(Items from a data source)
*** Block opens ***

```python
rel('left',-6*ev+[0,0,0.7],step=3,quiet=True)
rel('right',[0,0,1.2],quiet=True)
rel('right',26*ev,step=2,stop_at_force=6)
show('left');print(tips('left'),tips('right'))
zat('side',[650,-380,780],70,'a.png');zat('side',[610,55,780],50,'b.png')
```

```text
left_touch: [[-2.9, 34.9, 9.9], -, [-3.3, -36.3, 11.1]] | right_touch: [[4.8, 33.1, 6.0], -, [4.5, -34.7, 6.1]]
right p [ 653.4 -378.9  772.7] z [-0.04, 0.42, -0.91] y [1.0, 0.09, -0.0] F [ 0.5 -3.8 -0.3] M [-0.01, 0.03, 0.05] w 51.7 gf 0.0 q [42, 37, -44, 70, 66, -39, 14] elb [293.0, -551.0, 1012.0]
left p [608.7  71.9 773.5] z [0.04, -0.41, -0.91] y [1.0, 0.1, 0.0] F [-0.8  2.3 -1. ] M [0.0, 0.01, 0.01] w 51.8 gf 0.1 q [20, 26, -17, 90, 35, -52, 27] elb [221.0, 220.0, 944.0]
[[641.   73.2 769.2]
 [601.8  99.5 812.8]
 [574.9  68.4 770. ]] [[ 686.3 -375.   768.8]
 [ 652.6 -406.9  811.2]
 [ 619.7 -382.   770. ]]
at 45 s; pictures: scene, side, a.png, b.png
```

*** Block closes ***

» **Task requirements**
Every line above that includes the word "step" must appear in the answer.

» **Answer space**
rel('left',-6*ev+[0,0,0.7],step=3,quiet=True)
rel('right',26*ev,step=2,stop_at_force=6)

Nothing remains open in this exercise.